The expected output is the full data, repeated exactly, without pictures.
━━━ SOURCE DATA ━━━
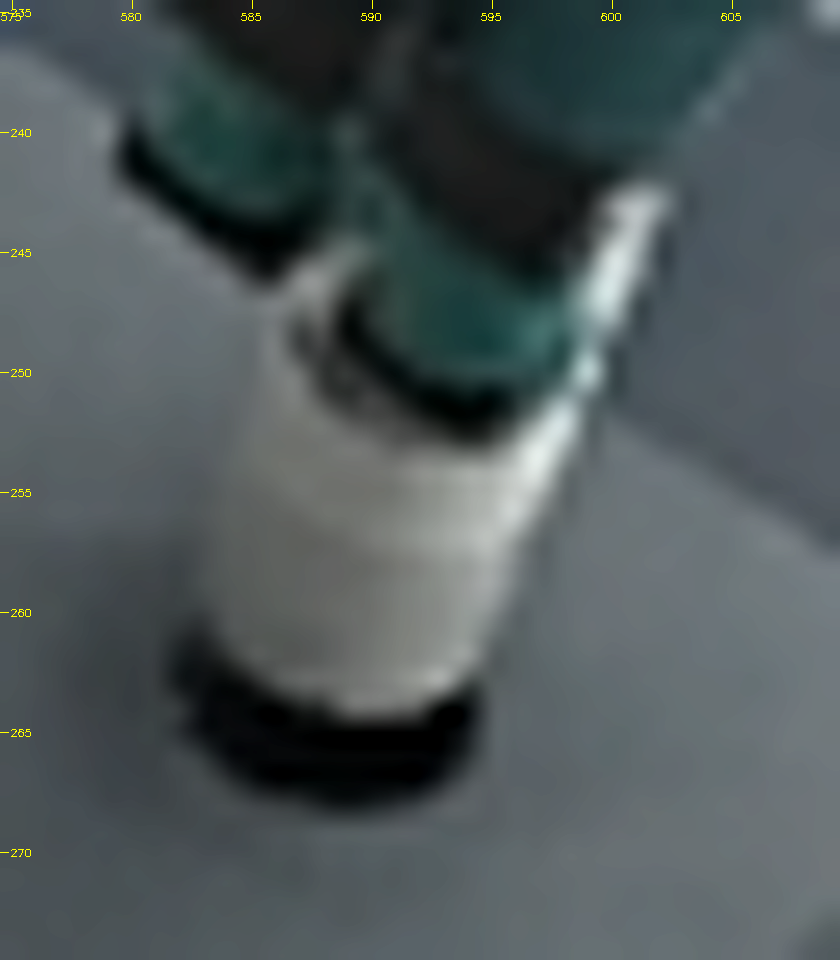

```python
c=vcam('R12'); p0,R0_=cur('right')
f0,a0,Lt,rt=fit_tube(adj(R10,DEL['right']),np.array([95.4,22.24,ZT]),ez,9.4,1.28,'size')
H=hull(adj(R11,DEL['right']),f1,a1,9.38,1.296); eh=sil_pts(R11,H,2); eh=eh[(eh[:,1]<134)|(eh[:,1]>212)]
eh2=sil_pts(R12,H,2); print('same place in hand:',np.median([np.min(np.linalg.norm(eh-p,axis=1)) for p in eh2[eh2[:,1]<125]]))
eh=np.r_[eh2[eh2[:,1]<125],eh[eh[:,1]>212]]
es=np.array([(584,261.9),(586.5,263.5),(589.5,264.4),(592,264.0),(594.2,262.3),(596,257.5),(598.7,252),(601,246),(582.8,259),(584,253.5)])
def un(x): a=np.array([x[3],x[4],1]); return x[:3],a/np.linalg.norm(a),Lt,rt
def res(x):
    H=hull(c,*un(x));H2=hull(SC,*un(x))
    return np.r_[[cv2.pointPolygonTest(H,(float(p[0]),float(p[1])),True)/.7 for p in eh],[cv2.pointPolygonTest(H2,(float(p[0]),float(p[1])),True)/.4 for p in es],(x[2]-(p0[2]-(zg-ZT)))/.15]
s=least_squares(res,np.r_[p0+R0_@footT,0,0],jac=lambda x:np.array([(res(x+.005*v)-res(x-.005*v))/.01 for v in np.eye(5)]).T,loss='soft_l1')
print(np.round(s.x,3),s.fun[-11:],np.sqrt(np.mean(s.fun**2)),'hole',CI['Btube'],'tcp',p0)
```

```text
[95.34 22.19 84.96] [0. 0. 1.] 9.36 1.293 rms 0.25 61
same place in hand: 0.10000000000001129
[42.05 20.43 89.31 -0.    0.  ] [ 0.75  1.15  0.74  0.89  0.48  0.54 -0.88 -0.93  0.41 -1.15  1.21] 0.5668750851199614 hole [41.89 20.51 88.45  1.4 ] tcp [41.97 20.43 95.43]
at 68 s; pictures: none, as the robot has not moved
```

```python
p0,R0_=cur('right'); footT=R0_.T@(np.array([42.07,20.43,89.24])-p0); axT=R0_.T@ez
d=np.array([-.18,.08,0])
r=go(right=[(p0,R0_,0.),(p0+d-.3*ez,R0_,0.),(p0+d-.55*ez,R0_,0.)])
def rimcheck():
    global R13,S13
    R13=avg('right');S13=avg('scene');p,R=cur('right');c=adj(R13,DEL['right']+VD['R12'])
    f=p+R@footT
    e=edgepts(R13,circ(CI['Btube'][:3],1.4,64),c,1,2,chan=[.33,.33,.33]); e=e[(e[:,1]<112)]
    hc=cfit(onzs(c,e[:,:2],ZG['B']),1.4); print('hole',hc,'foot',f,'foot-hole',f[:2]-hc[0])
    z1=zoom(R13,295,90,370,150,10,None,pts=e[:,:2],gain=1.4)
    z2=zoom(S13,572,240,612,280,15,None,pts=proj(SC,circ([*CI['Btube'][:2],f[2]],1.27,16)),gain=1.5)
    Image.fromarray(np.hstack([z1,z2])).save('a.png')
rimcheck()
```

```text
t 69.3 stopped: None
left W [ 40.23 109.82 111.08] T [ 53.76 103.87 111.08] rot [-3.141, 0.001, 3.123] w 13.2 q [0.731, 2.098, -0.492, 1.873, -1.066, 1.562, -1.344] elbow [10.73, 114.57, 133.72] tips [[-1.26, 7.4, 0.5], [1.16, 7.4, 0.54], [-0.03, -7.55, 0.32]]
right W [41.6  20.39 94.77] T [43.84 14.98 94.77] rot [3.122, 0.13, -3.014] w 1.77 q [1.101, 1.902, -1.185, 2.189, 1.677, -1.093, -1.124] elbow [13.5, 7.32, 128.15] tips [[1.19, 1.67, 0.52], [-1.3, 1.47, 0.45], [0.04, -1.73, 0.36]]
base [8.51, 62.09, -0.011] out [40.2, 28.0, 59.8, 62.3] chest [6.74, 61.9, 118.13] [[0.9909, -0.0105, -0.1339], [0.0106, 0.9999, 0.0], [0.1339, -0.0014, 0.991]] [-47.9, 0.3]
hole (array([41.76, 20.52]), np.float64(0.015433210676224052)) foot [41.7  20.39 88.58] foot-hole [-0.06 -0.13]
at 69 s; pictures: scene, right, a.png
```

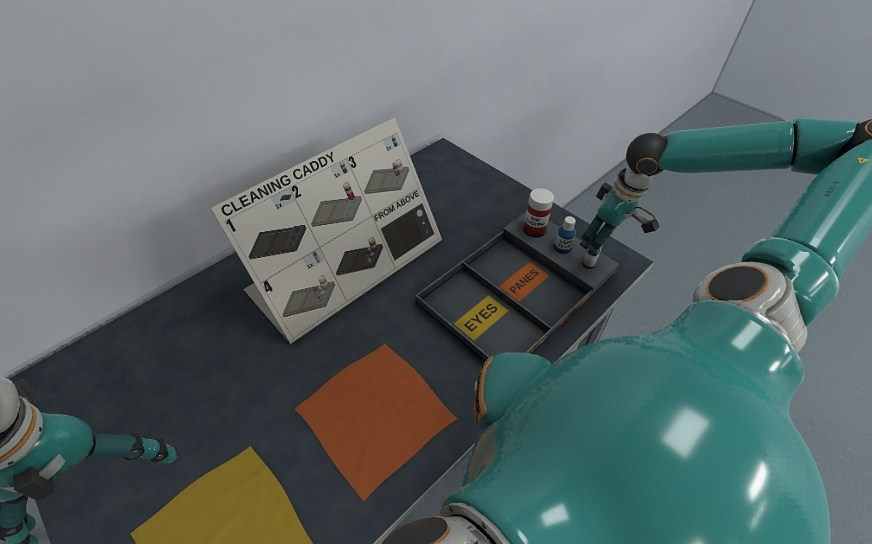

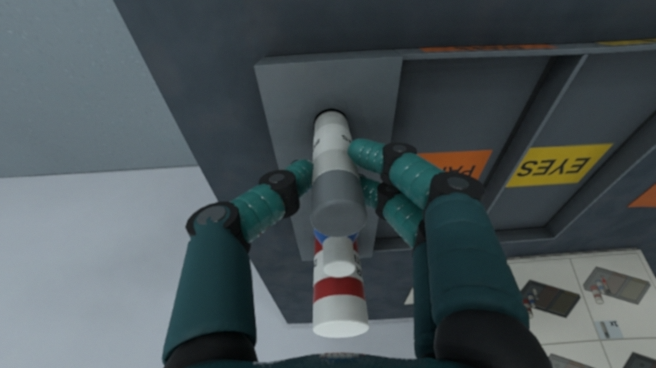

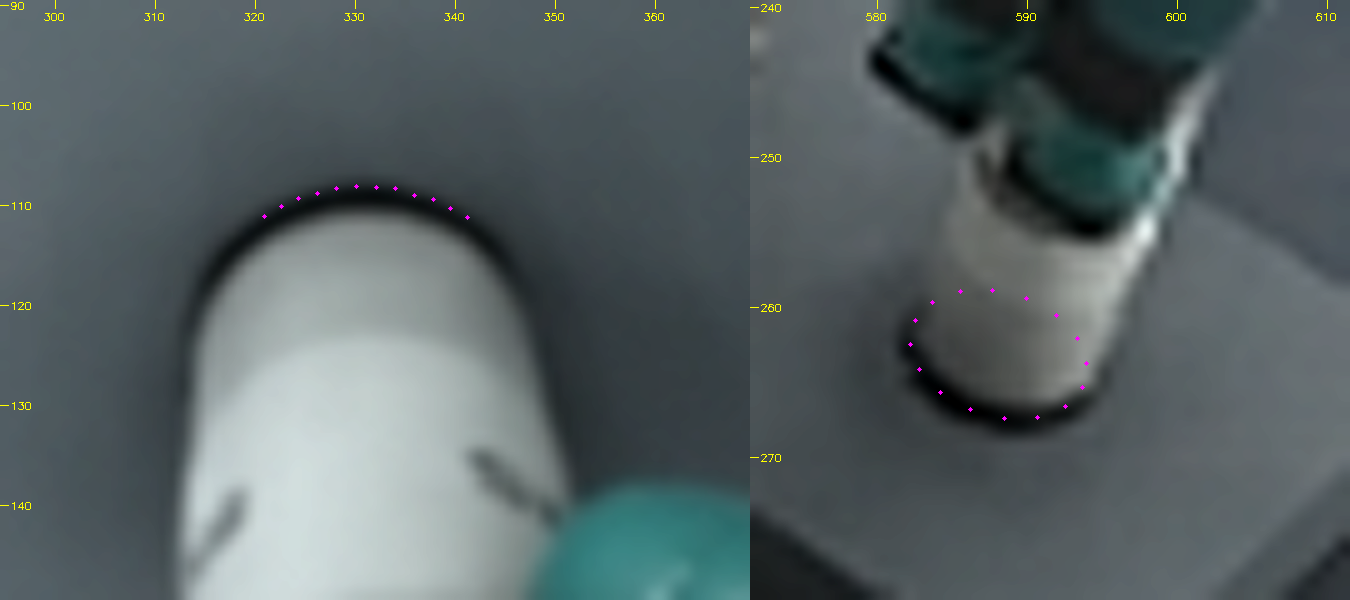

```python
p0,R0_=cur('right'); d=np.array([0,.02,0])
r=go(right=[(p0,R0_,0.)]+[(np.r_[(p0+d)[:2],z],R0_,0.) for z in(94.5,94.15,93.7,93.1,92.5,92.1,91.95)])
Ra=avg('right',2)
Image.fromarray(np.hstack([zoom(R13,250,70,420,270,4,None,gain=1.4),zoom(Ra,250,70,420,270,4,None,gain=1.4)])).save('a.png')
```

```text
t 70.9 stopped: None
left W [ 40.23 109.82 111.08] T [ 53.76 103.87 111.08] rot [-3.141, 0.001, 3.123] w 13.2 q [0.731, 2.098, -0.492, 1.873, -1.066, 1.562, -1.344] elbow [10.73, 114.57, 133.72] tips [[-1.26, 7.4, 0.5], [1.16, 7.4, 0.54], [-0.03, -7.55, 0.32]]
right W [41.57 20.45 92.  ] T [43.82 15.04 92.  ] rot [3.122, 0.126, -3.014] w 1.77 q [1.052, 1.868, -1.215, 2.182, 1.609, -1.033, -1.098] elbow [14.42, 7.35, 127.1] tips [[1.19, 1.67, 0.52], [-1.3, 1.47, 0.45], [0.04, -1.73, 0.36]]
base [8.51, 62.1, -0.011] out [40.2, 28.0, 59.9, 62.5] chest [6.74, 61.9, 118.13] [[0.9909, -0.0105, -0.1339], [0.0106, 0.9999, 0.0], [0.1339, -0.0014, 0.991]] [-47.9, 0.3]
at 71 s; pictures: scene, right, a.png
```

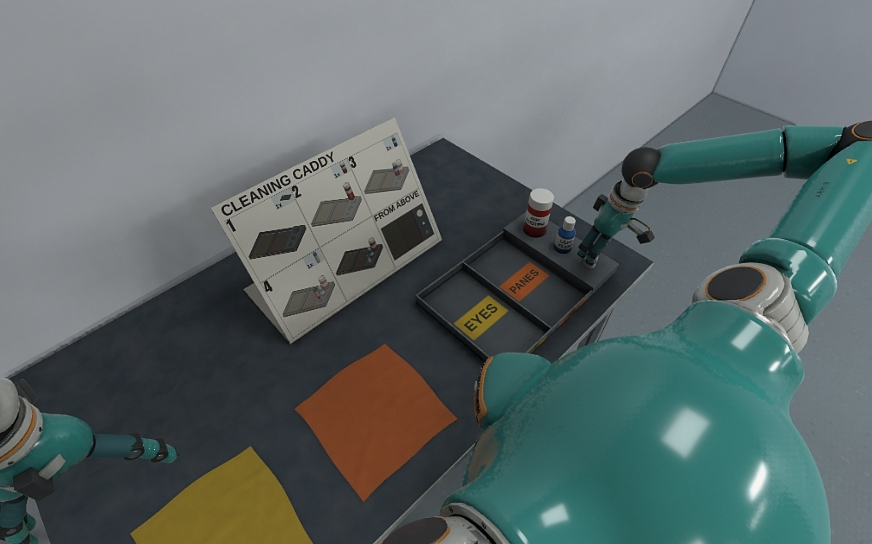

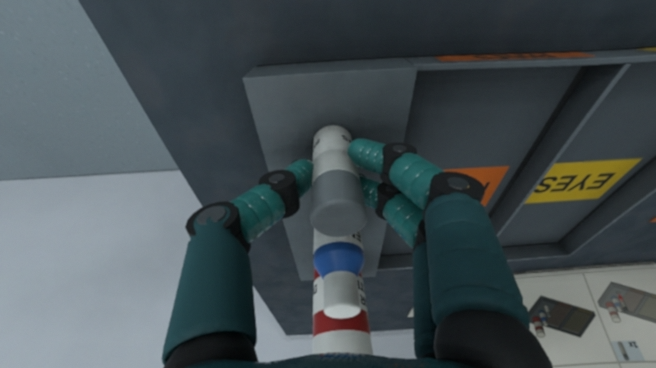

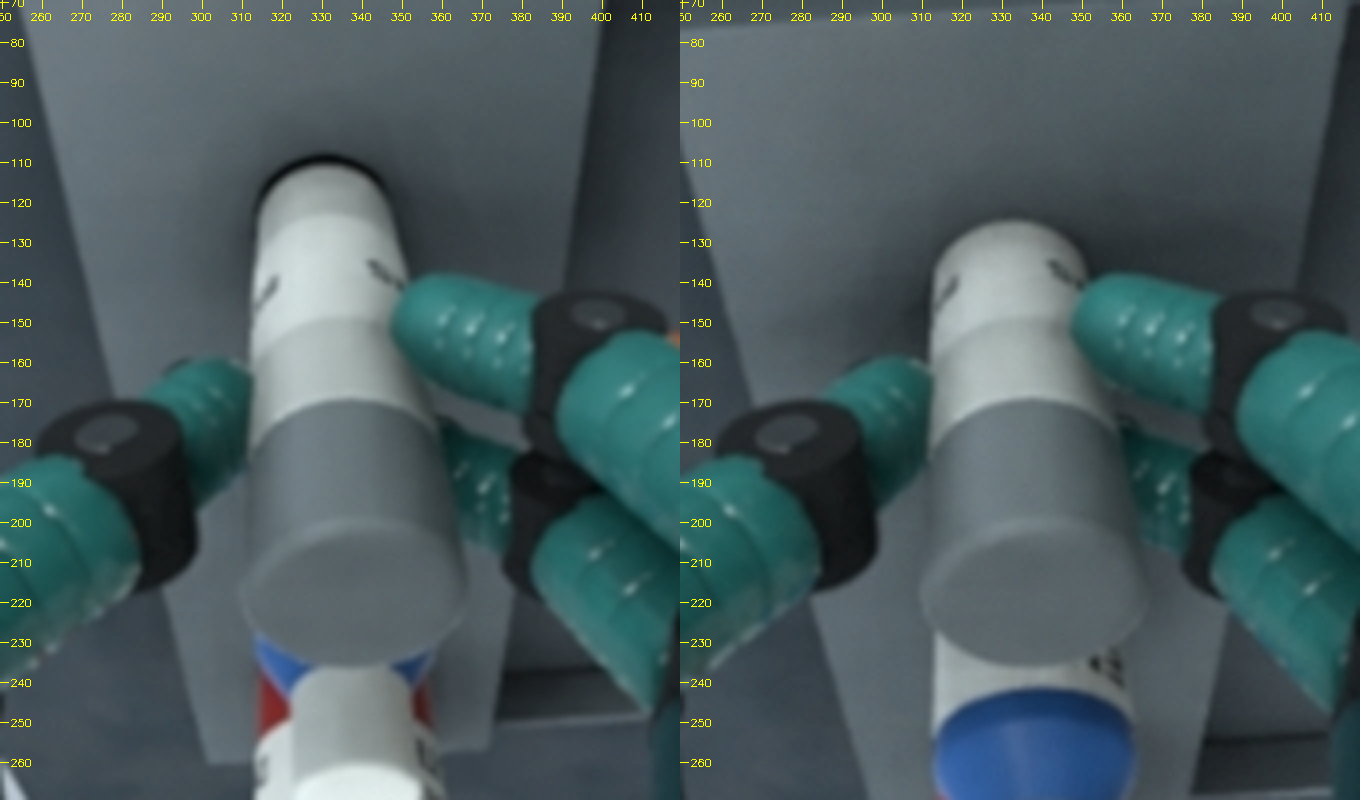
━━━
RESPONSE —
```python
c=vcam('R12'); p0,R0_=cur('right')
f0,a0,Lt,rt=fit_tube(adj(R10,DEL['right']),np.array([95.4,22.24,ZT]),ez,9.4,1.28,'size')
H=hull(adj(R11,DEL['right']),f1,a1,9.38,1.296); eh=sil_pts(R11,H,2); eh=eh[(eh[:,1]<134)|(eh[:,1]>212)]
eh2=sil_pts(R12,H,2); print('same place in hand:',np.median([np.min(np.linalg.norm(eh-p,axis=1)) for p in eh2[eh2[:,1]<125]]))
eh=np.r_[eh2[eh2[:,1]<125],eh[eh[:,1]>212]]
es=np.array([(584,261.9),(586.5,263.5),(589.5,264.4),(592,264.0),(594.2,262.3),(596,257.5),(598.7,252),(601,246),(582.8,259),(584,253.5)])
def un(x): a=np.array([x[3],x[4],1]); return x[:3],a/np.linalg.norm(a),Lt,rt
def res(x):
    H=hull(c,*un(x));H2=hull(SC,*un(x))
    return np.r_[[cv2.pointPolygonTest(H,(float(p[0]),float(p[1])),True)/.7 for p in eh],[cv2.pointPolygonTest(H2,(float(p[0]),float(p[1])),True)/.4 for p in es],(x[2]-(p0[2]-(zg-ZT)))/.15]
s=least_squares(res,np.r_[p0+R0_@footT,0,0],jac=lambda x:np.array([(res(x+.005*v)-res(x-.005*v))/.01 for v in np.eye(5)]).T,loss='soft_l1')
print(np.round(s.x,3),s.fun[-11:],np.sqrt(np.mean(s.fun**2)),'hole',CI['Btube'],'tcp',p0)
```

```text
[95.34 22.19 84.96] [0. 0. 1.] 9.36 1.293 rms 0.25 61
same place in hand: 0.10000000000001129
[42.05 20.43 89.31 -0.    0.  ] [ 0.75  1.15  0.74  0.89  0.48  0.54 -0.88 -0.93  0.41 -1.15  1.21] 0.5668750851199614 hole [41.89 20.51 88.45  1.4 ] tcp [41.97 20.43 95.43]
at 68 s; pictures: none, as the robot has not moved
```

```python
p0,R0_=cur('right'); footT=R0_.T@(np.array([42.07,20.43,89.24])-p0); axT=R0_.T@ez
d=np.array([-.18,.08,0])
r=go(right=[(p0,R0_,0.),(p0+d-.3*ez,R0_,0.),(p0+d-.55*ez,R0_,0.)])
def rimcheck():
    global R13,S13
    R13=avg('right');S13=avg('scene');p,R=cur('right');c=adj(R13,DEL['right']+VD['R12'])
    f=p+R@footT
    e=edgepts(R13,circ(CI['Btube'][:3],1.4,64),c,1,2,chan=[.33,.33,.33]); e=e[(e[:,1]<112)]
    hc=cfit(onzs(c,e[:,:2],ZG['B']),1.4); print('hole',hc,'foot',f,'foot-hole',f[:2]-hc[0])
    z1=zoom(R13,295,90,370,150,10,None,pts=e[:,:2],gain=1.4)
    z2=zoom(S13,572,240,612,280,15,None,pts=proj(SC,circ([*CI['Btube'][:2],f[2]],1.27,16)),gain=1.5)
    Image.fromarray(np.hstack([z1,z2])).save('a.png')
rimcheck()
```

```text
t 69.3 stopped: None
left W [ 40.23 109.82 111.08] T [ 53.76 103.87 111.08] rot [-3.141, 0.001, 3.123] w 13.2 q [0.731, 2.098, -0.492, 1.873, -1.066, 1.562, -1.344] elbow [10.73, 114.57, 133.72] tips [[-1.26, 7.4, 0.5], [1.16, 7.4, 0.54], [-0.03, -7.55, 0.32]]
right W [41.6  20.39 94.77] T [43.84 14.98 94.77] rot [3.122, 0.13, -3.014] w 1.77 q [1.101, 1.902, -1.185, 2.189, 1.677, -1.093, -1.124] elbow [13.5, 7.32, 128.15] tips [[1.19, 1.67, 0.52], [-1.3, 1.47, 0.45], [0.04, -1.73, 0.36]]
base [8.51, 62.09, -0.011] out [40.2, 28.0, 59.8, 62.3] chest [6.74, 61.9, 118.13] [[0.9909, -0.0105, -0.1339], [0.0106, 0.9999, 0.0], [0.1339, -0.0014, 0.991]] [-47.9, 0.3]
hole (array([41.76, 20.52]), np.float64(0.015433210676224052)) foot [41.7  20.39 88.58] foot-hole [-0.06 -0.13]
at 69 s; pictures: scene, right, a.png
```




```python
p0,R0_=cur('right'); d=np.array([0,.02,0])
r=go(right=[(p0,R0_,0.)]+[(np.r_[(p0+d)[:2],z],R0_,0.) for z in(94.5,94.15,93.7,93.1,92.5,92.1,91.95)])
Ra=avg('right',2)
Image.fromarray(np.hstack([zoom(R13,250,70,420,270,4,None,gain=1.4),zoom(Ra,250,70,420,270,4,None,gain=1.4)])).save('a.png')
```

```text
t 70.9 stopped: None
left W [ 40.23 109.82 111.08] T [ 53.76 103.87 111.08] rot [-3.141, 0.001, 3.123] w 13.2 q [0.731, 2.098, -0.492, 1.873, -1.066, 1.562, -1.344] elbow [10.73, 114.57, 133.72] tips [[-1.26, 7.4, 0.5], [1.16, 7.4, 0.54], [-0.03, -7.55, 0.32]]
right W [41.57 20.45 92.  ] T [43.82 15.04 92.  ] rot [3.122, 0.126, -3.014] w 1.77 q [1.052, 1.868, -1.215, 2.182, 1.609, -1.033, -1.098] elbow [14.42, 7.35, 127.1] tips [[1.19, 1.67, 0.52], [-1.3, 1.47, 0.45], [0.04, -1.73, 0.36]]
base [8.51, 62.1, -0.011] out [40.2, 28.0, 59.9, 62.5] chest [6.74, 61.9, 118.13] [[0.9909, -0.0105, -0.1339], [0.0106, 0.9999, 0.0], [0.1339, -0.0014, 0.991]] [-47.9, 0.3]
at 71 s; pictures: scene, right, a.png
```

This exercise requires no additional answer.